Three marked hiking paths start from Trg Borca and head into the Bjelasica Mountains. From the ski centre there’s a 16km, five-hour loop route through forest to Mt Ključ (1973m) and on to Eco Katun Vranjak before heading back. If you’re staying at the katun (traditional shepherd's mountain hut) you can take another scenic trail that knocks off Zekova Glava (2117m) and passes Lake Pešić (Pešićko jezero), skirting beneath Bjelasica’s highest peak. On the loop back it visits the spring that is the source of the Biogradska River before heading up Troglava (2072m). The 16km path is easy and well marked and should take less than five hours. For detailed descriptions and maps of both trails, pick up a copy of the Mountains of Bjelasica booklet available at either of the tourist offices.

A 93km mountain-biking route runs through remote countryside from Podgorica to Kolašin. There are plenty of places in Kolašin to hire bikes, so you could pick one up here, catch the train to Podgorica and cycle back over a few days.

Feature: The Bjelasica Massif

The Bjelasica massif dominates northeastern Montenegro with 10 grand peaks higher than 2000m. The unfortunately named Crna Glava (Black Head) is the highest at 2139m.

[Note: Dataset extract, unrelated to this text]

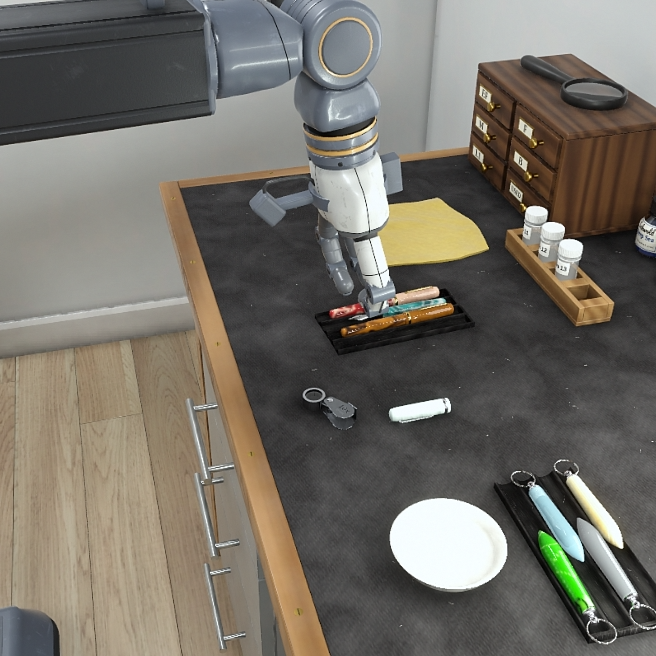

Any preconception you may have of Montenegro’s mountains as grey and barren will be shattered as the snows recede and reveal virgin forest (within the protected environs of Biogradska Gora National Park) and meadows teeming with wildflowers. In the higher pastures you’ll find katuns, round thatched structures that have been used for centuries by seminomadic shepherds when they bring their flocks here in summer. It’s a much more forgiving environment than the Orjen, Lovćen or Durmitor ranges, and therefore easier to explore.

Trails are accessed from the towns that encircle the mountain: Kolašin, Mojkovac, Bijelo Polje, Berane and Andrijevica. The best times for hiking are at the end of summer and in autumn when the forests are a mash of colours. Be prepared for sudden drops in temperature and storms. Local tourist offices should be able to provide you with maps, information, advice, and contacts for guides. Otherwise, talk to one of the agencies specialising in adventure holidays. The excellent website has loads of useful information on year-round activities in and around the Bjelasica region.